His basic thesis is that while some, possibly even most people – "narrativists" – view their lives in story form, others, the non-narrativists – amongst whom he situates himself – don't.

It's partly a question of whether you are a diachronic or synchronic type: do you think/feel/view the world and your experiences chronologically, or more laterally? Do you, like Strawson and John Updike "‘have the persistent sensation, in my life…, that I am just beginning’"? It's also about whether you believe, along with many others "that self-narration is a good thing, necessary for a full human life", or whether you have doubts or concerns. One Strawson raises – but dismisses – is the suggestion that if we do story our lives, and do so, as certain writers/thinkers claim, to show ourselves in the best possible light, then we are being inauthentic. He dismisses this because evidence suggests that, in general, we don't.

Grand narrative

Overall, his argument is with the idea of a grand, overarching life-story narrative, as opposed to something less coherent, more fragmentary. As I quoted in last week's post:
"For most of us … I think self-knowledge comes best in bits and pieces".
I wrote then about the relationship of narrative, self-knowledge and wisdom, but have come back to the same subject because it's still nagging at me.

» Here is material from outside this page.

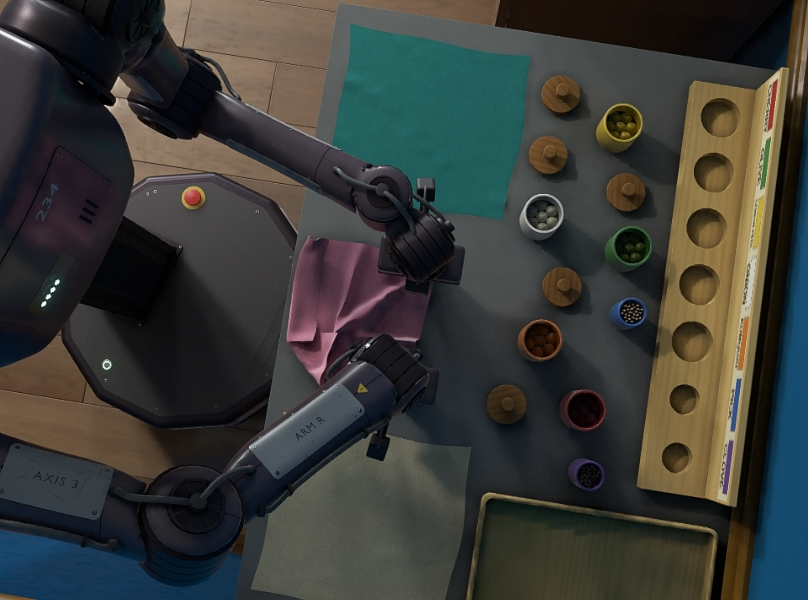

Back in the mid-90s, while working as Serpent's Tail's publicist, I was accompanying the author Pagan Kennedy while she was being interviewed by – if I remember rightly – Tim Adams for The Observer.

The story & the self

It wasn't long after Kennedy had published a graphic 'zine detailing her experiences of ovarian cancer. Adams expressed surprise and even a degree of concern about her willingness to publish such a personal experience (though I imagine he'd be less surprised in 2016). As if she was giving away part of her self.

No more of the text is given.